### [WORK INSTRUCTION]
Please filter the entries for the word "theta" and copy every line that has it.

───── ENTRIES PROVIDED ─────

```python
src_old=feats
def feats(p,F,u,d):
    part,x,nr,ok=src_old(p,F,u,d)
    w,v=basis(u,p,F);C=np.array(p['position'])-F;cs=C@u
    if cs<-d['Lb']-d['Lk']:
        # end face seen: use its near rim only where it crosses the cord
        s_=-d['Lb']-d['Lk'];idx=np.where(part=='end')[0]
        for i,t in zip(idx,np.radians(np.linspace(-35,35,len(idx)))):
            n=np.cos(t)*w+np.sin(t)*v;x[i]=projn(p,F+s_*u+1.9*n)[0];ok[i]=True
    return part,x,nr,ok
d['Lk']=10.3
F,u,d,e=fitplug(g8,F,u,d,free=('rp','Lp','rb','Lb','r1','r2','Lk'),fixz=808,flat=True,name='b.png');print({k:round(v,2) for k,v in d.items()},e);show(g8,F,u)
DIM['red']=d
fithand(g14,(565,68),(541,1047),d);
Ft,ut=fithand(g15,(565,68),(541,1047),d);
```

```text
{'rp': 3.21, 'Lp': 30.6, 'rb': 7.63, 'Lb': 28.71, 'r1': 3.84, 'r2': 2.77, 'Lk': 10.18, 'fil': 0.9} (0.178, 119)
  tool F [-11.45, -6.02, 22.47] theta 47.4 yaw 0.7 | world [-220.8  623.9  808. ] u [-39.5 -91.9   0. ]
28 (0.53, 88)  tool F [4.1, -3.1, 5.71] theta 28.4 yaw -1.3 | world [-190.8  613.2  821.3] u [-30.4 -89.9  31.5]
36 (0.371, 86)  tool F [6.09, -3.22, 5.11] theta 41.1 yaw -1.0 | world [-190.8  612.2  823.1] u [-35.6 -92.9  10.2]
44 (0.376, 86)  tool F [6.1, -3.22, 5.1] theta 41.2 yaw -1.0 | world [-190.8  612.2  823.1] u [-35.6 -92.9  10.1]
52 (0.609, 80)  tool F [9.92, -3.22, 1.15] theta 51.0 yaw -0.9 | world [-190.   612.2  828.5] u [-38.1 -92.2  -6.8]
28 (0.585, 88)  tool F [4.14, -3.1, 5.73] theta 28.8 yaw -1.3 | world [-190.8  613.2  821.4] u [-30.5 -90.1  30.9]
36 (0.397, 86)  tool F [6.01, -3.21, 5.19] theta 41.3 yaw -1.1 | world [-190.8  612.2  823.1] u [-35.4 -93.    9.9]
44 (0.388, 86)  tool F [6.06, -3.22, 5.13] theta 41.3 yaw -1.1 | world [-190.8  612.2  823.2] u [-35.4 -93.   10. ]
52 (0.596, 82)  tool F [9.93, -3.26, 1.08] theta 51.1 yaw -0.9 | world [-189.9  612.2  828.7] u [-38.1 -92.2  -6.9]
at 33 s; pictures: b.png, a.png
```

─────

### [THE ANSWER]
  tool F [-11.45, -6.02, 22.47] theta 47.4 yaw 0.7 | world [-220.8  623.9  808. ] u [-39.5 -91.9   0. ]
28 (0.53, 88)  tool F [4.1, -3.1, 5.71] theta 28.4 yaw -1.3 | world [-190.8  613.2  821.3] u [-30.4 -89.9  31.5]
36 (0.371, 86)  tool F [6.09, -3.22, 5.11] theta 41.1 yaw -1.0 | world [-190.8  612.2  823.1] u [-35.6 -92.9  10.2]
44 (0.376, 86)  tool F [6.1, -3.22, 5.1] theta 41.2 yaw -1.0 | world [-190.8  612.2  823.1] u [-35.6 -92.9  10.1]
52 (0.609, 80)  tool F [9.92, -3.22, 1.15] theta 51.0 yaw -0.9 | world [-190.   612.2  828.5] u [-38.1 -92.2  -6.8]
28 (0.585, 88)  tool F [4.14, -3.1, 5.73] theta 28.8 yaw -1.3 | world [-190.8  613.2  821.4] u [-30.5 -90.1  30.9]
36 (0.397, 86)  tool F [6.01, -3.21, 5.19] theta 41.3 yaw -1.1 | world [-190.8  612.2  823.1] u [-35.4 -93.    9.9]
44 (0.388, 86)  tool F [6.06, -3.22, 5.13] theta 41.3 yaw -1.1 | world [-190.8  612.2  823.2] u [-35.4 -93.   10. ]
52 (0.596, 82)  tool F [9.93, -3.26, 1.08] theta 51.1 yaw -0.9 | world [-189.9  612.2  828.7] u [-38.1 -92.2  -6.9]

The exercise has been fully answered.